World Bank Impressed with Water & Sanitation Project Amidst Covid-19

The World Bank has expressed its satisfaction with the progress the Lilongwe Water and Sanitation Project (LWSP) has made so far despite the impact of Covid-19 pandemic on the implementation process. This was voiced during the project mid-term review (MTR) which took place between April 26 and May 5, 2021.

LWSP, a World Bank/IDA funded project, once completed, will benefit about half a million residents of Malawi’s capital city, Lilongwe, and surrounding areas by improving access to safe and clean drinking water and improved access to safely managed sanitation services. The project is being implemented by the Lilongwe Water Board (LWB) and the Lilongwe City Council (LCC) at the cost of USD 102 million.

Commenting after at the MTR mission closure, the World Bank Water and Sanitation Expert, Odete Duarte Muximpua, who is also LWSP’s Task Team Leader said despite the Covid-19 pandemic, the “Overall project performance” is good, particularly on the water supply component.

Muximpua was impressed with how both LWB and LCC have performed by continuing to implement the project despite negative effects of the Covid-19 pandemic, and by reducing its impact on the project activities.

“The actual project benefits as per original design will only be realized after the ongoing water supply network and transmission works are completed, towards the end of this calendar year.

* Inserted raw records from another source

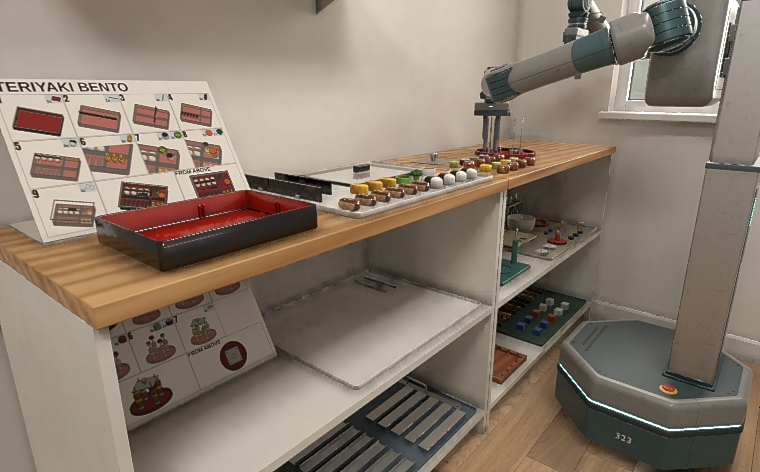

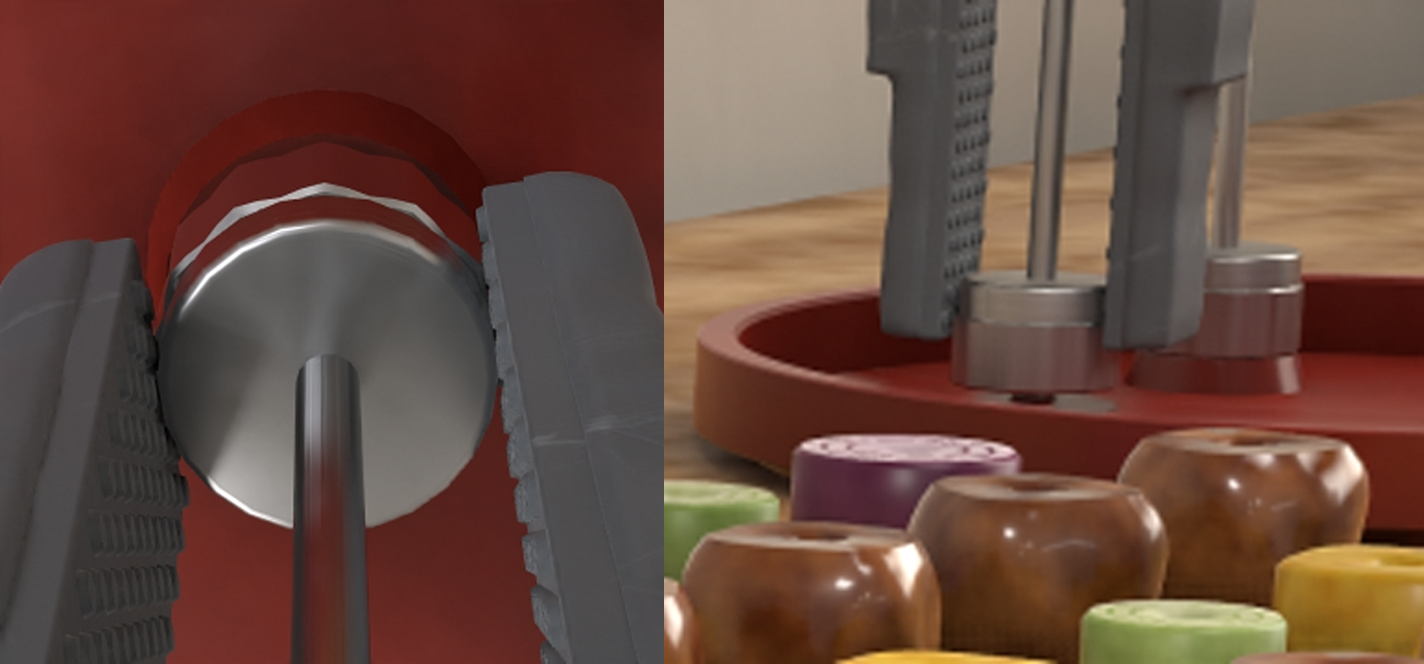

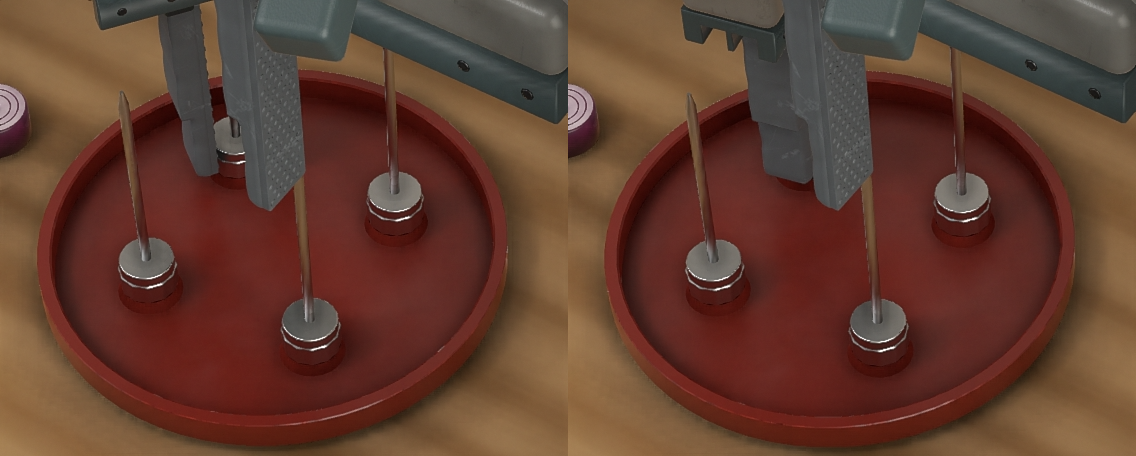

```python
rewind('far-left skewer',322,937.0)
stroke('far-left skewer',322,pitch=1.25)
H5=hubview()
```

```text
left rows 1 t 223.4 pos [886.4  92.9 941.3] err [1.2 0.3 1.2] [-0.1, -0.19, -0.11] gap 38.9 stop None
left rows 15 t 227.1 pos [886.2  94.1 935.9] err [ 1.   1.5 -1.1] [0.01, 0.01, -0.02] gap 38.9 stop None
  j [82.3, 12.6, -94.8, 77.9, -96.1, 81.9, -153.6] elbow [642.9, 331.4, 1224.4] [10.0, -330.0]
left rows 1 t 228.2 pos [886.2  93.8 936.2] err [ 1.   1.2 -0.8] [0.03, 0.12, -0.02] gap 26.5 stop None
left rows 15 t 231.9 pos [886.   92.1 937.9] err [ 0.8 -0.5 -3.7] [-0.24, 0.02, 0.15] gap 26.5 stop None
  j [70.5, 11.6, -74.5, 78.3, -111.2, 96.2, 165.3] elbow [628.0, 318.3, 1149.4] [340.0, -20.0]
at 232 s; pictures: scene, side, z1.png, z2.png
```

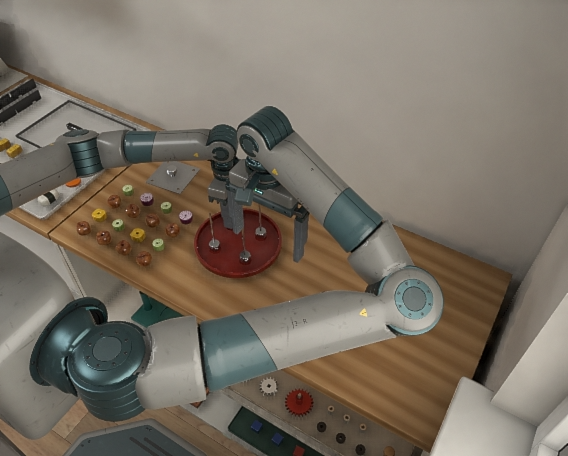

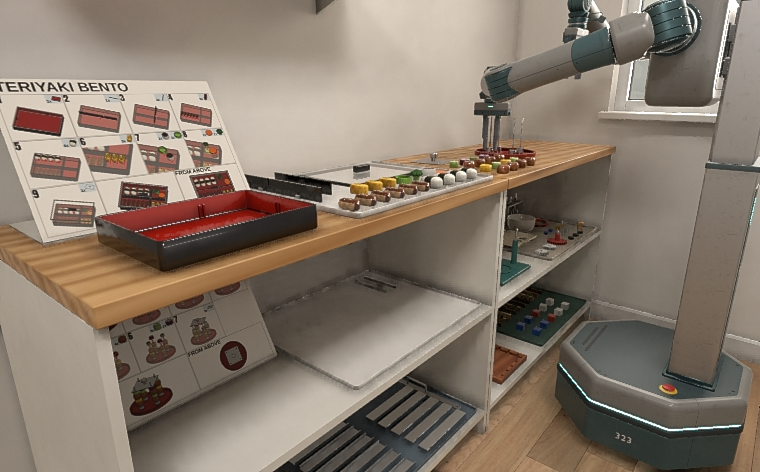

However, the project has achieved some impressive results including those adjusted as part of the Covid-19 Response Package,” said Muximpua.

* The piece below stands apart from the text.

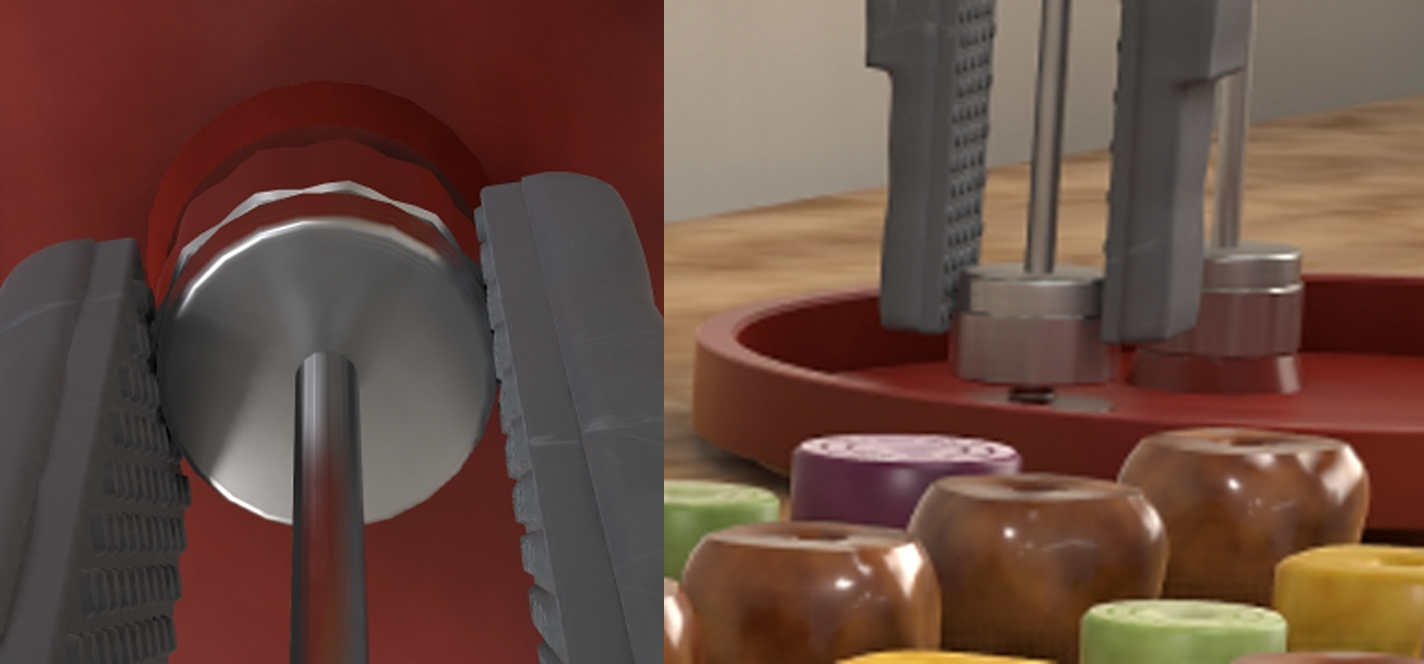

Through the Bank’s provided Covid-19 Response Package under the project, nearly 250,000 people have benefited from improved access to water supply through the smart water dispensers LWB has been installing in low-income areas across the city including the handwashing facilities.

In addition, LWB has been providing potable water to Covid-19 affected areas, including hospitals and other facilities during the pandemic, through a water bowser which was procured with funding from the World Bank.

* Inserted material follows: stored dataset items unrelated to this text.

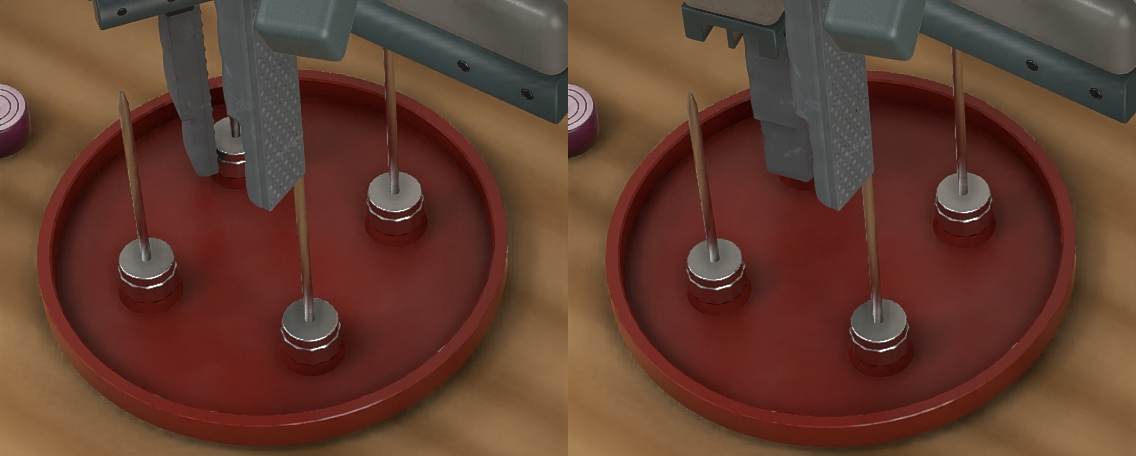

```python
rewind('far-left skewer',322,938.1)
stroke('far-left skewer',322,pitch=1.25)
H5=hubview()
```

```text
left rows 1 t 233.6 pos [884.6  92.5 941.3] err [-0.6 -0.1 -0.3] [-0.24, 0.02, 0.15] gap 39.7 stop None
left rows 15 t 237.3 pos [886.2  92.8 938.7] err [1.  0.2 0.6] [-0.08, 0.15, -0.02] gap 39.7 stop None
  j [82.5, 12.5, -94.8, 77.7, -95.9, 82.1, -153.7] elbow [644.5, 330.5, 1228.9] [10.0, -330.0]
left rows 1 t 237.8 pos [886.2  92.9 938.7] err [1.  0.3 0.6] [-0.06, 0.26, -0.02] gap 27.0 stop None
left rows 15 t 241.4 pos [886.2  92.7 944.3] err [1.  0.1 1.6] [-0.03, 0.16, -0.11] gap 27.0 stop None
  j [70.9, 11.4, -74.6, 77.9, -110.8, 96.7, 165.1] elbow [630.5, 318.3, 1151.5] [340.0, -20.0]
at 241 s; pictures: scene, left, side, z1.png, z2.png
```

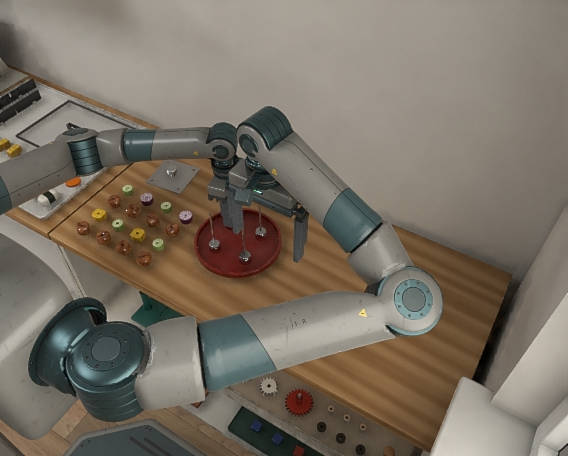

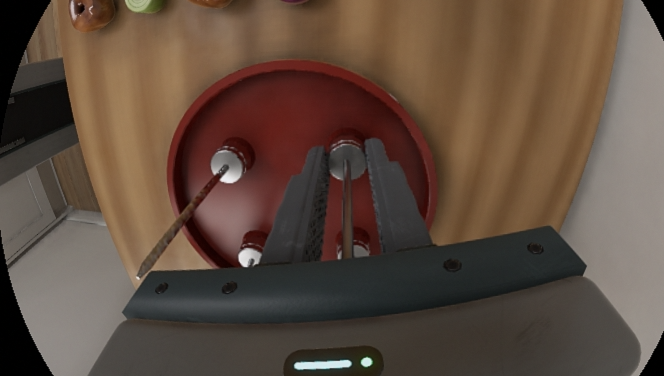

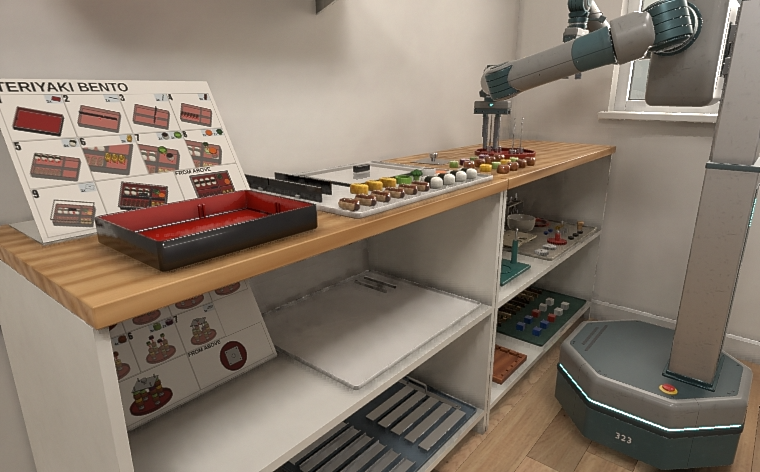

“The project is now starting some investments on toilet upgrades in markets and schools. Together, these investments will significantly reduce the risk of exposure to pathogens and public health hazards,” said Muximpua.

She, however said more work is required on the supervision of contractors and other service providers to ensure that project activities are delivered efficiently within the remaining implementation timeframe.

“We expect that in the long term, more reliable and good quality water will lead to better public health and human development outcomes, including in reducing the prevalence of water-borne diseases, stunting and child mortality, and contributing to higher productivity, particularly among girls and women.”

On his part, LWB Acting Chief Executive Officer, Silli Mbewe said he was also impressed with the project’s consistency of attaining a Satisfactory Rating from the World Bank’s review missions, including the recent project MTR mission.

“LWB is very impressed with the project progress so far, with the project having gone just beyond its mid-term point at this stage. Again, as an institution, LWB has improved on the utility maturity rating from 2.8 to 3.1 and moving progressively towards the target utility maturity level of 4,” explained Mbewe.

Mbewe admitted that the Covid-19 pandemic affected some of the project implementation timelines, noting that some contractors are encountering challenges in importing materials.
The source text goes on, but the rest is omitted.